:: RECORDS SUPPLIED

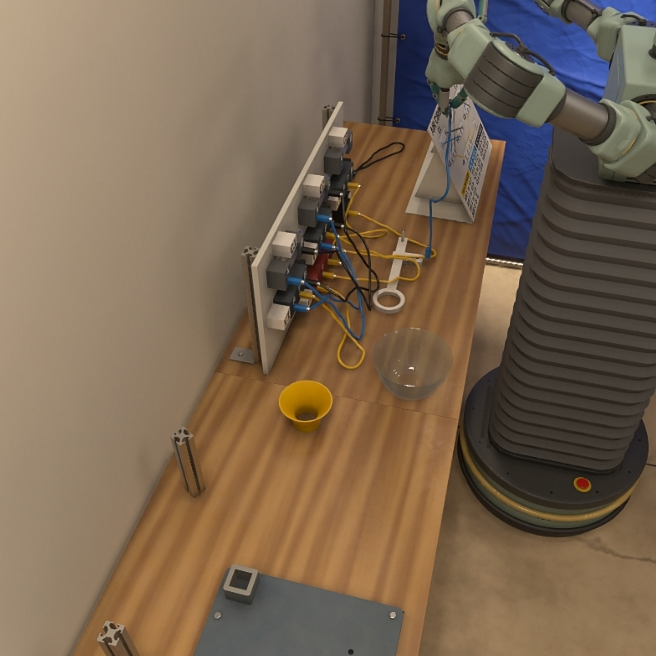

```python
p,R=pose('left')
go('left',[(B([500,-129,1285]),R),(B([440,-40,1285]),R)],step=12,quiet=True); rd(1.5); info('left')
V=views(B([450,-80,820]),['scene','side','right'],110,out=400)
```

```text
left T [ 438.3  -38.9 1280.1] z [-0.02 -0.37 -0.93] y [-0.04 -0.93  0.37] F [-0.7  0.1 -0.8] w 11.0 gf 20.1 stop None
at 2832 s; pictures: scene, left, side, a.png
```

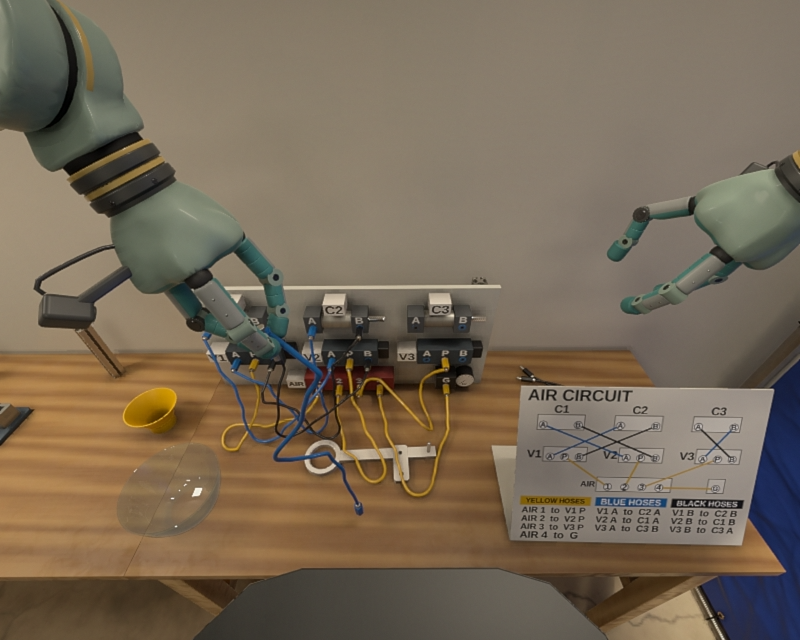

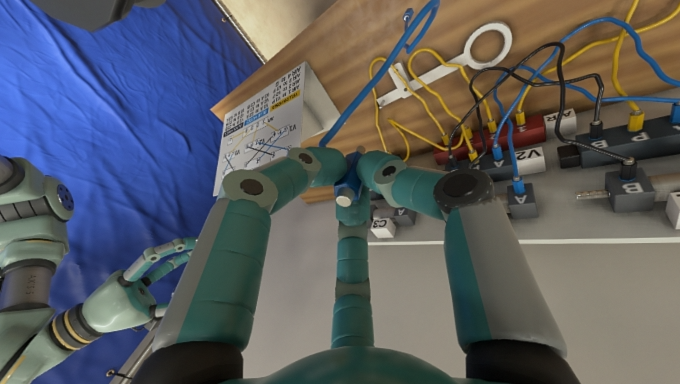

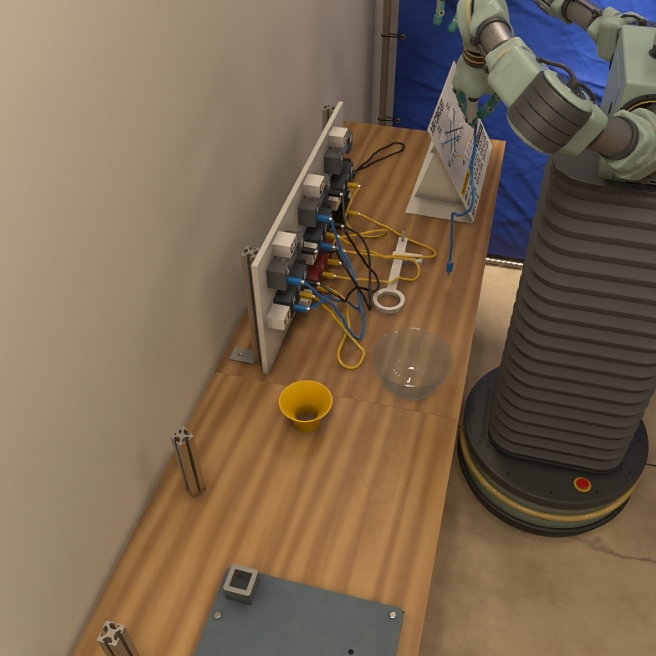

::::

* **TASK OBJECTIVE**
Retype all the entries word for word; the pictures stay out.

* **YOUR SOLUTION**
```python
p,R=pose('left')
go('left',[(B([500,-129,1285]),R),(B([440,-40,1285]),R)],step=12,quiet=True); rd(1.5); info('left')
V=views(B([450,-80,820]),['scene','side','right'],110,out=400)
```

```text
left T [ 438.3  -38.9 1280.1] z [-0.02 -0.37 -0.93] y [-0.04 -0.93  0.37] F [-0.7  0.1 -0.8] w 11.0 gf 20.1 stop None
at 2832 s; pictures: scene, left, side, a.png
```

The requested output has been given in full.